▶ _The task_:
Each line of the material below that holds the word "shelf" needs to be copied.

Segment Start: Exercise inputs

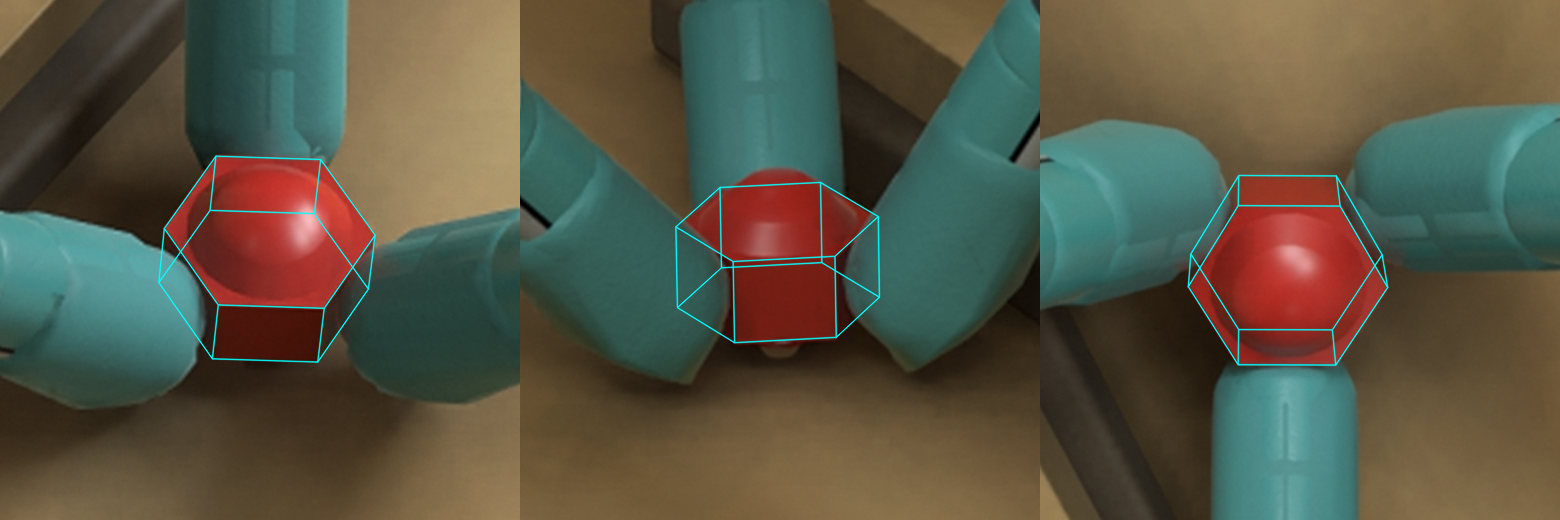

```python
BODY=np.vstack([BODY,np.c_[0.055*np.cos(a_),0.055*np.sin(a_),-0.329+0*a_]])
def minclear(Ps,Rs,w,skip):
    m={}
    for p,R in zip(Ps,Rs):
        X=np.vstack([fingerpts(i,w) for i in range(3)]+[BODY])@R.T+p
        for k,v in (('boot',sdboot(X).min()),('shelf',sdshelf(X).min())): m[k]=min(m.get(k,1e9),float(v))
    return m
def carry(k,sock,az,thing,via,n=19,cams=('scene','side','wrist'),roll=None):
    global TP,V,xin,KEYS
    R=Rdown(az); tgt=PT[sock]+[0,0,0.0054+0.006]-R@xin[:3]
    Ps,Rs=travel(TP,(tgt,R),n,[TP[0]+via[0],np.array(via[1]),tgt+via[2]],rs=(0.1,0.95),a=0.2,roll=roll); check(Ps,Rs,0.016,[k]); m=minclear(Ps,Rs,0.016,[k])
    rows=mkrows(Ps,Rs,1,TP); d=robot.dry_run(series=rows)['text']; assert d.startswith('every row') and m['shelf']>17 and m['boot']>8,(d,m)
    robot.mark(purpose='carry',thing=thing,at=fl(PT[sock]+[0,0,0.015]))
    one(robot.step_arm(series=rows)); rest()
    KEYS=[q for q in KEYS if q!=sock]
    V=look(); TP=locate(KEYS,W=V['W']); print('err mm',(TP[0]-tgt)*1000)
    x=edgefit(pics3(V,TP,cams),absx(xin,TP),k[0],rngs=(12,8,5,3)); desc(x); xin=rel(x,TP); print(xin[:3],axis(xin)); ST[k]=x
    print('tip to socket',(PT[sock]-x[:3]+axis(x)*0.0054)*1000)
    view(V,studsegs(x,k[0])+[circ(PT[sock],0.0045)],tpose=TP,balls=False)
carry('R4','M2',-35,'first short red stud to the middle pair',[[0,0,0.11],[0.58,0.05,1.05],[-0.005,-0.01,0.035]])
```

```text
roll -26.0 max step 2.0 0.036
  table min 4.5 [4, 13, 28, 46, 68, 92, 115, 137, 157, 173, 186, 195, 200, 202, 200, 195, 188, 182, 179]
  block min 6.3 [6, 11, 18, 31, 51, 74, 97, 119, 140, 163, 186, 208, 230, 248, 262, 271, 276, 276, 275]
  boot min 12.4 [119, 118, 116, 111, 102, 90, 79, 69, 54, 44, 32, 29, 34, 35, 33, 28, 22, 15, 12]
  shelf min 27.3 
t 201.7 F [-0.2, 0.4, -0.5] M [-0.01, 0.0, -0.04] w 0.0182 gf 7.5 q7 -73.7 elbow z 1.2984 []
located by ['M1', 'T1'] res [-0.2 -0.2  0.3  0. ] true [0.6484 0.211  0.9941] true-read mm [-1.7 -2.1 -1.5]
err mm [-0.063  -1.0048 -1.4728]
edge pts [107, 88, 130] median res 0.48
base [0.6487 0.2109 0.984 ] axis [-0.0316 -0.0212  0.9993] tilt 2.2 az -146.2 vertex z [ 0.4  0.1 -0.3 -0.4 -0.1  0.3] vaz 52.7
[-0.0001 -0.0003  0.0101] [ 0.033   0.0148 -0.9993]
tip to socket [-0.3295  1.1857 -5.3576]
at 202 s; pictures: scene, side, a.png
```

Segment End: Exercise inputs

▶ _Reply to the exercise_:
        for k,v in (('boot',sdboot(X).min()),('shelf',sdshelf(X).min())): m[k]=min(m.get(k,1e9),float(v))
    rows=mkrows(Ps,Rs,1,TP); d=robot.dry_run(series=rows)['text']; assert d.startswith('every row') and m['shelf']>17 and m['boot']>8,(d,m)
  shelf min 27.3 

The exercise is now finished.